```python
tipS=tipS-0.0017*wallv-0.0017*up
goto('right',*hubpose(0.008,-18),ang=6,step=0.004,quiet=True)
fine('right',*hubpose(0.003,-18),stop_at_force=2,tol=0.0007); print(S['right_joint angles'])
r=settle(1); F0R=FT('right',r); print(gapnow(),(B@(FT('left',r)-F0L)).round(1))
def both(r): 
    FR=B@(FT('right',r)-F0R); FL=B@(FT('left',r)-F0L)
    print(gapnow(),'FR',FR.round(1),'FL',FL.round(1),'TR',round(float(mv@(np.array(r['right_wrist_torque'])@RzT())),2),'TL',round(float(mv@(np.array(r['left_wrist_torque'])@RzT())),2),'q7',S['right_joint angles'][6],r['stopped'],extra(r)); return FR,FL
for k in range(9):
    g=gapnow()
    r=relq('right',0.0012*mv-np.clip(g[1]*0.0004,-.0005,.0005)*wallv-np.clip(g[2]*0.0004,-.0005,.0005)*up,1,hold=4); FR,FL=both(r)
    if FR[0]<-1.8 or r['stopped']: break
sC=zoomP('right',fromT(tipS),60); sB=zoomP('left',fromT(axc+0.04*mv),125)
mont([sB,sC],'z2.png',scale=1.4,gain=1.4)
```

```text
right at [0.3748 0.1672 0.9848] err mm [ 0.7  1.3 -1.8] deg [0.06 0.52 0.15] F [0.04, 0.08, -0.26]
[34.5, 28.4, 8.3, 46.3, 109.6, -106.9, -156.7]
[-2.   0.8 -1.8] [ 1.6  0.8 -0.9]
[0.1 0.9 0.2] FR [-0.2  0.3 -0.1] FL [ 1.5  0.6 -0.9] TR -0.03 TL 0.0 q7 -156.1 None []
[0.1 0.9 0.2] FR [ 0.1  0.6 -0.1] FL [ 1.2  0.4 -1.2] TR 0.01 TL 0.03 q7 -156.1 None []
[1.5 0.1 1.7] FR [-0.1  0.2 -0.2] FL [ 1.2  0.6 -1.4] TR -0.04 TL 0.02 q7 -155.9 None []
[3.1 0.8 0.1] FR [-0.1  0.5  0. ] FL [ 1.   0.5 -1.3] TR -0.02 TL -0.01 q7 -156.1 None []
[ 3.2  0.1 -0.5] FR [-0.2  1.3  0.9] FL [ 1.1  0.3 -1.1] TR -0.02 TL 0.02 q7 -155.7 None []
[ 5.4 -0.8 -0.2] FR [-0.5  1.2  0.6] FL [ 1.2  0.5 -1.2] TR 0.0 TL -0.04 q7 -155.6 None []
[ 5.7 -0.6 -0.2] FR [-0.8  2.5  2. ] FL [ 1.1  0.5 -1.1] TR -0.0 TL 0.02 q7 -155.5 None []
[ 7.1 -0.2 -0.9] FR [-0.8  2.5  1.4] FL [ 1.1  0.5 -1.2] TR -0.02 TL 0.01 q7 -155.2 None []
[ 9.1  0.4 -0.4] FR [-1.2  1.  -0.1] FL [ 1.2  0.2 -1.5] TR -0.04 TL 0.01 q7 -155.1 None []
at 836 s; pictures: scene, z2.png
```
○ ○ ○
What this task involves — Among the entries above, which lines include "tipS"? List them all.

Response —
tipS=tipS-0.0017*wallv-0.0017*up
sC=zoomP('right',fromT(tipS),60); sB=zoomP('left',fromT(axc+0.04*mv),125)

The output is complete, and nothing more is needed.